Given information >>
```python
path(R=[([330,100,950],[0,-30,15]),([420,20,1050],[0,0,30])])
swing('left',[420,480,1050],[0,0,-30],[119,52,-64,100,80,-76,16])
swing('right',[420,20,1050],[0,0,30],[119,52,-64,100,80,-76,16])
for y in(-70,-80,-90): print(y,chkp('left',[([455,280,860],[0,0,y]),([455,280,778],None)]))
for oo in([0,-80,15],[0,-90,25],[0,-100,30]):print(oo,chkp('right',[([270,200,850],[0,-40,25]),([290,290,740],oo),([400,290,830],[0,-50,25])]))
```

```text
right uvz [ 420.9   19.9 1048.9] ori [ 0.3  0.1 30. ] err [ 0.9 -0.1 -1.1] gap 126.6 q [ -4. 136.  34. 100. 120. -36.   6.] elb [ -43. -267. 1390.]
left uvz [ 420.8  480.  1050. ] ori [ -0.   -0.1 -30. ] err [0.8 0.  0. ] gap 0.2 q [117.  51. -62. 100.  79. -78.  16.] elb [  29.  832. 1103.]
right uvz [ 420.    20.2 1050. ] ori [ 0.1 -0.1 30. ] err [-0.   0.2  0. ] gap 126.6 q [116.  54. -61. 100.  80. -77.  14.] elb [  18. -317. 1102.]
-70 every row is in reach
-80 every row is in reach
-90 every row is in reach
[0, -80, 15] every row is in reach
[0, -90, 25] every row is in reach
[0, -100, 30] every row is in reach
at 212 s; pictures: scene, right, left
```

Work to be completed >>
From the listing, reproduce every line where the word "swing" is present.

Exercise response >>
swing('left',[420,480,1050],[0,0,-30],[119,52,-64,100,80,-76,16])
swing('right',[420,20,1050],[0,0,30],[119,52,-64,100,80,-76,16])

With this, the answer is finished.